Chris - I think one word springs to mind Jim: whoops. How did that happen?

Jim - That is a really interesting point. I mean, if we are to believe what we've been told, this was about an Excel spreadsheet that hadn't been transferred into the main data repository. Obviously I don't know how it happened, but I would bring this back to skills and training. We need people who have digital skills and we need to be able to design systems that work properly.

Chris - And just very briefly, with your eye on your crystal ball - which I'm sure you have there in your office - what do you foresee as where we will be, from a university point of view, as the university sector, in a year's time? Do you think that organisations like the one that you're running will be at the forefront and it's going to very much be online, or do you think we'll solve this COVID problem and it will be bums on seats back in lecture theatres? Are these changes here to stay?

Jim - Yeah, I think this is going to change universities profoundly.
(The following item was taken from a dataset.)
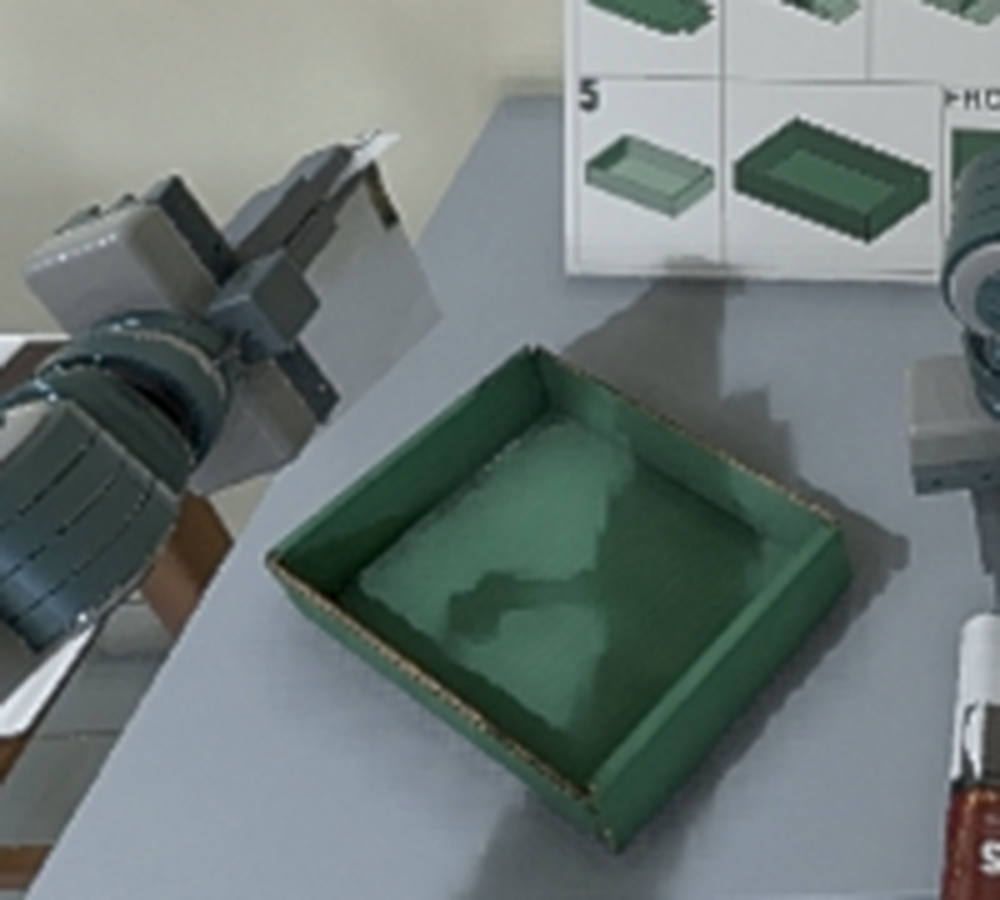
I think there's been probably 20 or 30 years in the UK and Western economies where we perhaps, I don't know, lost our way a little bit. I think we've got to redefine what universities are for. We need to train the next generation of technicians, as I've mentioned; and really thinking about the fourth industrial revolution, what new jobs, what new roles, will be created. Perhaps half of the jobs that will be around in 10 years don't currently exist right now. So what we have to think about in universities is critical thinking and synthesis of ideas, and creativity, and working with new ideas in different ways; and I think that means we perhaps have to get out of discipline silos and think interdisciplinary learning. So I hope universities will view this as a real opportunity - I genuinely think it is - but I think we've got to think about learning as a life wide activity. The skills that we learn at university, if you're 18 or 19... the half life of those skills now might be three or four years, so you're going to have to learn again in your mid twenties, your early thirties, your forties; you might have to change career in your fifties or sixties; and we might have to carry on working until we're 70, 75, or 80. So I think we've got to recondition our learning and the way that we think about learning to respond to how society and technology is changing.